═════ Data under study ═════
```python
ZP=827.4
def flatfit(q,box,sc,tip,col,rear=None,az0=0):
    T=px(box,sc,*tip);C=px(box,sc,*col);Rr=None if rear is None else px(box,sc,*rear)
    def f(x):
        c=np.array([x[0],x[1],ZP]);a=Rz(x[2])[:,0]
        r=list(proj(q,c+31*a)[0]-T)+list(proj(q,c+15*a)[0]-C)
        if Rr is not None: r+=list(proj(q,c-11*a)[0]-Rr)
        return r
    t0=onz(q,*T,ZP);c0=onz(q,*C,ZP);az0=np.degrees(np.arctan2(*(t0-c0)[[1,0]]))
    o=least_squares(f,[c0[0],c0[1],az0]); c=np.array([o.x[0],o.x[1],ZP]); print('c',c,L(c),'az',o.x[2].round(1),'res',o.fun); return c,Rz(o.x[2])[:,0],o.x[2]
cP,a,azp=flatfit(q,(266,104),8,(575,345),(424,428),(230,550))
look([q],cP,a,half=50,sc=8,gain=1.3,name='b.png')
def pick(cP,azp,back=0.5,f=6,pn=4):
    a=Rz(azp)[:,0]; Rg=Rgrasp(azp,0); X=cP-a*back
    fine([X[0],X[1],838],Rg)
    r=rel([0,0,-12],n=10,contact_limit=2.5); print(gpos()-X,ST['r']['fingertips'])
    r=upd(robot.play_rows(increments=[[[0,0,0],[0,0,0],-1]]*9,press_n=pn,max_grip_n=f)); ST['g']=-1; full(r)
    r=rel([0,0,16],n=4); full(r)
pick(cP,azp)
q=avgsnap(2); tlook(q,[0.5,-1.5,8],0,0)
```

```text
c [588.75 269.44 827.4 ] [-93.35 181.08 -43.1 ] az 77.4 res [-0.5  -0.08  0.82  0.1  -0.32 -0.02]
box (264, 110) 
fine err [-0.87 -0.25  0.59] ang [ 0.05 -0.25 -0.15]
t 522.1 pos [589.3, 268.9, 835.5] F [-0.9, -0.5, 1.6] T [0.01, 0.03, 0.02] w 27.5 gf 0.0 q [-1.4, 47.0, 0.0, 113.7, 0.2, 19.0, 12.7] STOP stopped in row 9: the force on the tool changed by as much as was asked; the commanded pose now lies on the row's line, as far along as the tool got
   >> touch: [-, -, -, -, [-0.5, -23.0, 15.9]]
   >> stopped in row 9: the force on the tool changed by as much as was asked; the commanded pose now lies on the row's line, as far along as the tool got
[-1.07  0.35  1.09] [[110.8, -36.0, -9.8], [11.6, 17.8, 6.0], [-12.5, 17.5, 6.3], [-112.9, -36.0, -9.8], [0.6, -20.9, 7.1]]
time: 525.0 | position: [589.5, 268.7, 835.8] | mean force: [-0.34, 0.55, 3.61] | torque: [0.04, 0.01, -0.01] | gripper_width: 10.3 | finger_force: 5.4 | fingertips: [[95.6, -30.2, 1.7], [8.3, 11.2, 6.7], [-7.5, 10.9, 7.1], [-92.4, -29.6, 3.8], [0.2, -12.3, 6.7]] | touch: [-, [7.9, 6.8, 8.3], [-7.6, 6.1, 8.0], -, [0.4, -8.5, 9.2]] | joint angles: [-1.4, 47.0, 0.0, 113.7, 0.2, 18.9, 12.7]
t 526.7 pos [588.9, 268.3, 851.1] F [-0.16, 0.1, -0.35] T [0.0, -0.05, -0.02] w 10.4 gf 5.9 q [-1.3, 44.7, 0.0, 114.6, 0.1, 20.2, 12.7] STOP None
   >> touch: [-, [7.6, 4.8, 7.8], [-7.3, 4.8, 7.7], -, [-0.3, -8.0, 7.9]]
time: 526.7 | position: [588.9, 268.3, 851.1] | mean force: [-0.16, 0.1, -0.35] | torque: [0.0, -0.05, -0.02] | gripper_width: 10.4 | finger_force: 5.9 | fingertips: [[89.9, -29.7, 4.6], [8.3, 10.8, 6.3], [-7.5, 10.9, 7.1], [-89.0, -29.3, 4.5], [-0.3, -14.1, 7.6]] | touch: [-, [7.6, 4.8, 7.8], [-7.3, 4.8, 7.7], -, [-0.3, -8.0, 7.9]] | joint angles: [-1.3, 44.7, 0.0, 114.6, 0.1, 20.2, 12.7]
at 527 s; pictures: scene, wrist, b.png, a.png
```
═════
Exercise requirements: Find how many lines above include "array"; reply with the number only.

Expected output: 2